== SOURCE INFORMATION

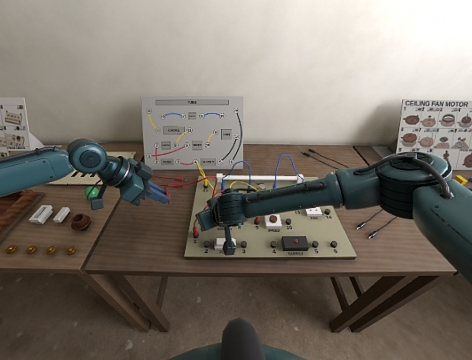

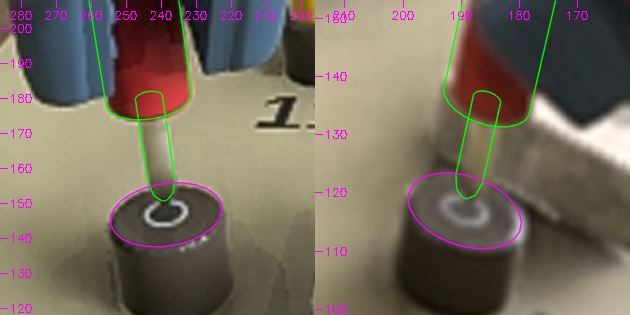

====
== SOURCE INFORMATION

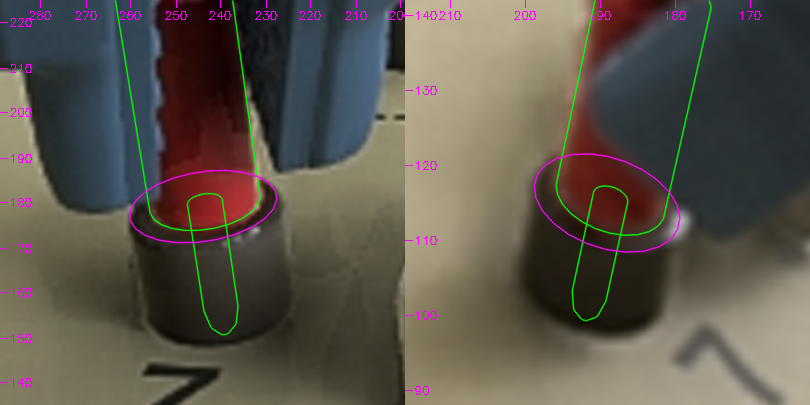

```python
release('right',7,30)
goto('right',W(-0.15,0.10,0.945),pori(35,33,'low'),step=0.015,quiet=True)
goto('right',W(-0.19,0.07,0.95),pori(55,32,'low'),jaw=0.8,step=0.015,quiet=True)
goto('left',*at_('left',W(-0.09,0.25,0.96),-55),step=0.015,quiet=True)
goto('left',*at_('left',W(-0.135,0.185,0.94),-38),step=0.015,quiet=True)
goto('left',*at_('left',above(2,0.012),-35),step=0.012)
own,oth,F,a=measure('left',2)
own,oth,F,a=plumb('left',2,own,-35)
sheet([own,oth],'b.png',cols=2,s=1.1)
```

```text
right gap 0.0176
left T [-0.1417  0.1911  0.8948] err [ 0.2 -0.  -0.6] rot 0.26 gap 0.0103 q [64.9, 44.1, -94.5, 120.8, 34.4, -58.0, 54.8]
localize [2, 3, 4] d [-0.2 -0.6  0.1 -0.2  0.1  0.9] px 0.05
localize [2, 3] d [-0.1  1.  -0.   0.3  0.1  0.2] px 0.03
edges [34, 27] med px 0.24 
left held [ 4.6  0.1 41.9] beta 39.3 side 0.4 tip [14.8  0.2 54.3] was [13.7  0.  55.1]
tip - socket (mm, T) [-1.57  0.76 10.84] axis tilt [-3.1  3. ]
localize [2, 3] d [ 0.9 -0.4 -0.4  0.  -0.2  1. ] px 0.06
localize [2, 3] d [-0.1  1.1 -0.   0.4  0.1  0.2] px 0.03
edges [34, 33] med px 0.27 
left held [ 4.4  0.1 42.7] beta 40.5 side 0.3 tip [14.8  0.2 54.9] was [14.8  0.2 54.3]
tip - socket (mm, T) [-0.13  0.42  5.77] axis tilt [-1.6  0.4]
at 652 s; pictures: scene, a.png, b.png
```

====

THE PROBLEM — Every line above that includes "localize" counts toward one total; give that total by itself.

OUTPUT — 4